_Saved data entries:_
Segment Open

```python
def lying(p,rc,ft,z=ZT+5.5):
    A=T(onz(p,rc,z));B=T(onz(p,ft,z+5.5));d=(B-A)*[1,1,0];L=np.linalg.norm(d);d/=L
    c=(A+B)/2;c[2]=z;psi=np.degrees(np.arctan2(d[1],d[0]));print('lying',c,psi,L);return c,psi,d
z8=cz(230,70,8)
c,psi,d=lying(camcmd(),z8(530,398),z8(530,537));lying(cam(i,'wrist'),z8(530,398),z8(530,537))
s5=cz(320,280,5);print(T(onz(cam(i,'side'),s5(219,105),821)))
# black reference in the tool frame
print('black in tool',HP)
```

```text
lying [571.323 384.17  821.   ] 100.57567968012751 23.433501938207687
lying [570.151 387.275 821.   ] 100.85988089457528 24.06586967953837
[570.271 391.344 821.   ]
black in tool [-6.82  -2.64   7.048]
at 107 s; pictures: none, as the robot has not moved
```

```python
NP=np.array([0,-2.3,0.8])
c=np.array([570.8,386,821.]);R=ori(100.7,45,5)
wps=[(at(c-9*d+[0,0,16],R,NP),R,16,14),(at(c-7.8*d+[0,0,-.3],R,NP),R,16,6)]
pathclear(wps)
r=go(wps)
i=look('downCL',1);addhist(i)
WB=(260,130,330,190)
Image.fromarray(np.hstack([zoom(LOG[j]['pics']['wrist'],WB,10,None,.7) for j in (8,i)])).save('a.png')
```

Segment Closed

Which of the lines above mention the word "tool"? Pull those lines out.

# black reference in the tool frame
print('black in tool',HP)
black in tool [-6.82  -2.64   7.048]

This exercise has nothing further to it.